El acceso a la vivienda se ha convertido en uno de los principales problemas sociales de 2025. Según datos del Instituto Nacional de Estadística y Censos (INDEC), más del 42% de los hogares urbanos alquila, la cifra más alta en dos décadas. En el último año, los precios de los alquileres subieron un 185% promedio, muy por encima del aumento de salarios registrados, lo que llevó a miles de familias a destinar más del 45% de sus ingresos a pagar la renta mensual.
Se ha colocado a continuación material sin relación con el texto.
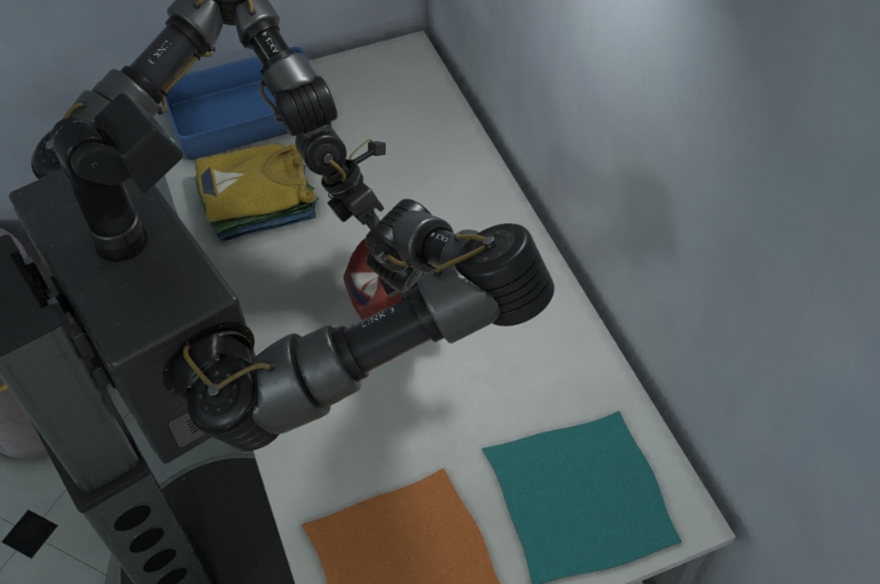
En las grandes ciudades, especialmente Buenos Aires, Rosario y Córdoba, la escasez de oferta y la alta demanda empujan los valores hacia niveles récord. El mercado inmobiliario se ajusta tras la derogación de la Ley de Alquileres, pero los contratos cortos, la dolarización de los valores y la informalidad siguen generando tensiones. Organizaciones de inquilinos denuncian abusos y falta de regulación efectiva, mientras que propietarios reclaman previsibilidad económica y menor carga impositiva.

El déficit habitacional estructural alcanza a más de 3,6 millones de hogares, de los cuales 1,2 millones necesitan una vivienda nueva. Los créditos hipotecarios siguen prácticamente paralizados por la inestabilidad financiera y la inflación. Programas como Procrear intentan reactivarse, pero con escaso alcance frente a la magnitud del problema. En muchos casos, las cooperativas y proyectos autogestivos se convierten en alternativas de acceso a la vivienda para sectores de ingresos medios y bajos.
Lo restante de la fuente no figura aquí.